| Literature DB >> 35222846 |
Fabián Suarez-Leston1,2, Martin Calvelo1,3, Gideon F Tolufashe4, Alicia Muñoz2, Uxía Veleiro2, César Porto1, Margarida Bastos4, Ángel Piñeiro2, Rebeca Garcia-Fandino1,4.
Abstract
Host defense peptides (HDPs) are short cationic peptides that play a key role in the innate immune response of all living organisms. Their action mechanism does not depend on the presence of protein receptors, but on their ability to target and disrupt the membranes of a wide range of pathogenic and pathologic cells which are recognized by their specific compositions, typically with a relatively high concentration of anionic lipids. Lipid profile singularities have been found in cancer, inflammation, bacteria, viral infections, and even in senescent cells, enabling the possibility to use them as therapeutic targets and/or diagnostic biomarkers. Molecular dynamics (MD) simulations are extraordinarily well suited to explore how HDPs interact with membrane models, providing a large amount of qualitative and quantitative information that, nowadays, cannot be assessed by wet-lab methods at the same level of temporal and spatial resolution. Here, we present SuPepMem, an open-access repository containing MD simulations of different natural and artificial peptides with potential membrane lysis activity, interacting with membrane models of healthy mammal, bacteria, viruses, cancer or senescent cells. In addition to a description of the HDPs and the target systems, SuPepMem provides both the input files necessary to run the simulations and also the results of some selected analyses, including structural and MD-based quantitative descriptors. These descriptors are expected to be useful to train machine learning algorithms that could contribute to design new therapeutic peptides. Tools for comparative analysis between different HDPs and model membranes, as well as to restrict the queries to structural and time-averaged properties are also available. SuPepMem is a living project, that will continuously grow with more simulations including peptides of different sequences, MD simulations with different number of peptide units, more membrane models and also several resolution levels. The database is open to MD simulations from other users (after quality check by the SuPepMem team). SuPepMem is freely available under https://supepmem.com/.Entities:
Keywords: Antimicrobial peptides; Database; Host defense peptides; Innate immune system; Machine learning; Membrane; Molecular dynamics simulations
Year: 2022 PMID: 35222846 PMCID: PMC8844400 DOI: 10.1016/j.csbj.2022.01.025
Source DB: PubMed Journal: Comput Struct Biotechnol J ISSN: 2001-0370 Impact factor: 7.271
Fig. 1A. SuPepMem main page and schematic model of the interaction between HDPs with different membrane models. Each color represents a different lipid type. B. Schematic representation of the SuPepMem workflow.

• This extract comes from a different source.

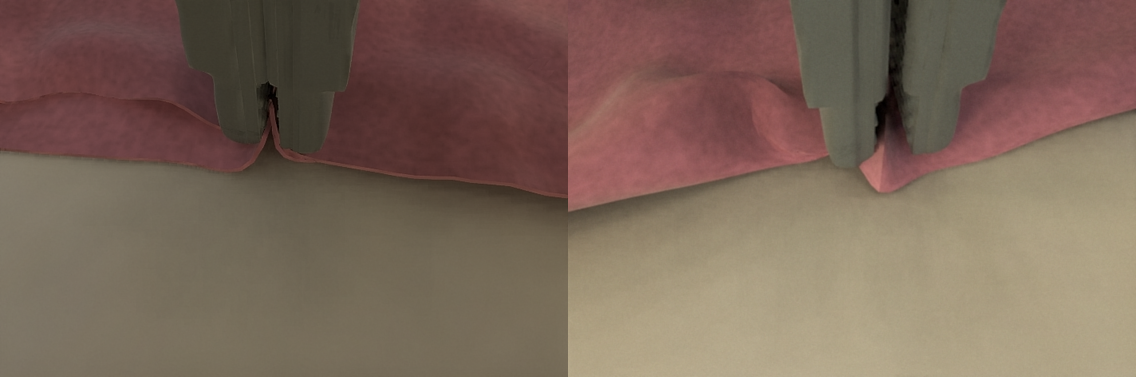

Fig. 2A. Example of an analysis of the initial structure of one of the peptides included in SuPepMem database. Helical wheel representation [41], 2D, and 3D representations of each peptide are shown, together with the sequence, number and type of residues, total charge and electrostatic and hydrophobic dipolar moments with their longitudinal and transversal components. The topology and coordinate files of the peptides in GROMACS format can be directly downloaded. B. Analysis of the initial structure of one of the membrane models included in SuPepMem database, corresponding to a cancer model. The composition of the membrane is represented indicating the name, structure and charge for each type of lipid per leaflet. The topology and coordinate files of the corresponding lipids in GROMACS format can be directly downloaded.
Fig. 3Screenshot of the Advanced Search functionality. It is possible to filter trajectories as a function of many parameters including (A) components of the systems (name, sequence or structural properties of the peptides or lipids) or parameters of the MD simulation (water model, electric field, pressure, temperature, force field, simulation length and MD software used). B. It is also possible to search by property obtained from the analysis of the interaction between the peptides and the membrane models (MD-based quantitative descriptors). More filters can be added (or deleted).
Fig. 4Example of the analysis of an individual trajectory providing MD-based quantitative descriptors for different properties: area per lipid, bilayer thickness, the Z coordinates of the different component of the system, the number of contacts between the different type of residues and lipids, the angle between the helical axis and the normal to the membrane plane (tilt) and peptide lateral and rotational displacement distributions at different time windows (PepDF). All these descriptors can be downloaded into a JSON file. A graphic representation of different analyses extracted from the trajectory can be also visualized, organized in different subsections: Peptide analyses, lipid analyses and lipid-peptide analyses (Fig. S4-S6).